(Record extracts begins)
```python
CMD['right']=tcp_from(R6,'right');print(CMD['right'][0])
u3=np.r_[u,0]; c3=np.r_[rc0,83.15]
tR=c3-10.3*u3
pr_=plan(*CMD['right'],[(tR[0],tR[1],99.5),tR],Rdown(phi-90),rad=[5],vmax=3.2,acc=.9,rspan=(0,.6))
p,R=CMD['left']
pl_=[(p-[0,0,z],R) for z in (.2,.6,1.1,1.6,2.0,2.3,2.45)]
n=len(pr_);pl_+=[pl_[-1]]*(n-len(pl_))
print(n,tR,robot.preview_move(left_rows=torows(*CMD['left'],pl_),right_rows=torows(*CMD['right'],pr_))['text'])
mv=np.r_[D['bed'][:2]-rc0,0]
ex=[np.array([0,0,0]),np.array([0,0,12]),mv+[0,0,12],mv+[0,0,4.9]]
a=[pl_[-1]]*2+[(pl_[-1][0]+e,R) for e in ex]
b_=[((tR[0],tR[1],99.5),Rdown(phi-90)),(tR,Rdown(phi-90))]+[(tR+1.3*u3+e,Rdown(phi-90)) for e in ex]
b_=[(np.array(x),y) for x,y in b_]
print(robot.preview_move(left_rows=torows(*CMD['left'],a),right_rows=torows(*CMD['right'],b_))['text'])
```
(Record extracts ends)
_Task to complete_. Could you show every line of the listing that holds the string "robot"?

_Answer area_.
print(n,tR,robot.preview_move(left_rows=torows(*CMD['left'],pl_),right_rows=torows(*CMD['right'],pr_))['text'])
print(robot.preview_move(left_rows=torows(*CMD['left'],a),right_rows=torows(*CMD['right'],b_))['text'])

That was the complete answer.